Day 5, Tues 6/3 (cont.)
Bus from Vancouver, BC, to Seattle.
Train from Seattle, WA, to Eugene, OR.
Bus from Eugene, OR, to Medford, OR.
Car from Medford to Ashland.
17 hours of travel: over 600 miles.
We spent a good 3 hours of the train ride having a preliminary meeting for this go-round on 13 WAYS OF LOOKING AT THE CHORUS – we went through the entire script, scene by scene, and talked about what did and didn’t work. We’re staying with different friends in Ashland, and I’m going to use the break to bring the draft of 13 CHORUS up to date from our meeting. The next round of changes is about the text, not the music, so the ball is in my court. The play needs two new scenes, a style overhaul (like redesigning your company’s branding, I guess) and a new title. Piece of cake.
We made one really exciting breakthrough on a chorus of 3 verses which incorporates a round – we added more repetitions so that each verse got a chance to pop out from the muddle of simultaneity. It was a bit like making a 12-tone matrix. I love being able to be mathematical with text, sometimes.
I can’t go through Eugene, OR without some kind of horrible bug bite-related incident: otherwise, it’s a lovely town. Pizza and beer down the street from the station in Eugene, and my first Greyhound by night: playing DJ with each other’s Ipods. A long and weary ride in the darkness.
But when we got to the Rogue Valley and the landscape changed to those open skies and soft hills, I felt a year of memories rushing over me. No place in the world looks like this place. The air is so liquid. The hills are the darkest, most merciless green. And everywhere you look, there’s a slope of low-lying mountains covered with trees. It couldn’t be more beautiful, or it’d kill you. If this isn’t the forest of Arden, I don’t know what is. And although I have greatly overused the opening lines of 12th Night in this blog, I can’t help but think about the willow cabin at the gate.
I think that Ashland being as beautiful as it is was part of what assured me I was making the right choice in leaving LA and taking on a year of freelance assistant directing. Although this year has been marked by crisis, poverty, and more travel than anyone really wants to do, I’ve seen more and more beauty each place I’ve gone. And what’s being young and stupid in theater for, if you can’t see the most gorgeous places this country has?
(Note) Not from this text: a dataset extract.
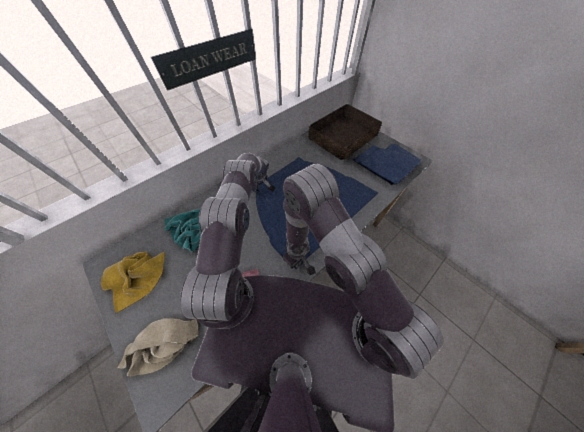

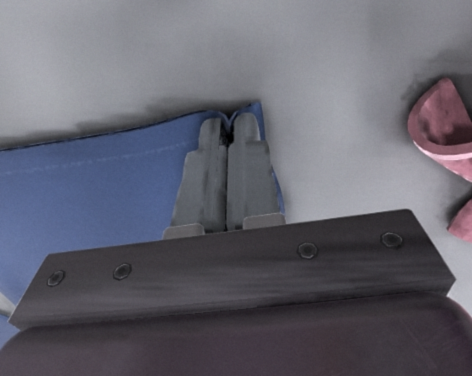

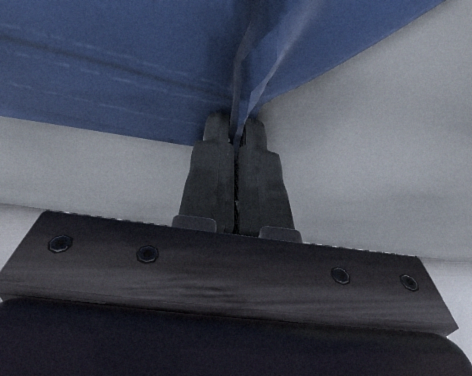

But it also makes me think of Ashland like a kind of Helen of Troy, dragging the young and idealistic theater people to their own destruction on the rocks of its breathtaking physical beauty. I know so many people who got into this profession, or stuck it out in spite of hardship, because of the charms of Ashland and OSF. And I guess though I’m not one of them – it was the Theatricum Botanicum, and Puck swinging in on a rope from the trees, that really did me in first – Ashland has increased my mania for this profession. So I have to thank, but also distrust, this unreliable and heartbreaking valley of theater.
O, you should not rest
Between the elements of air and earth
But you should pity me!
Day 5 ends with hydrogen peroxide and “Death and his brother Sleep.”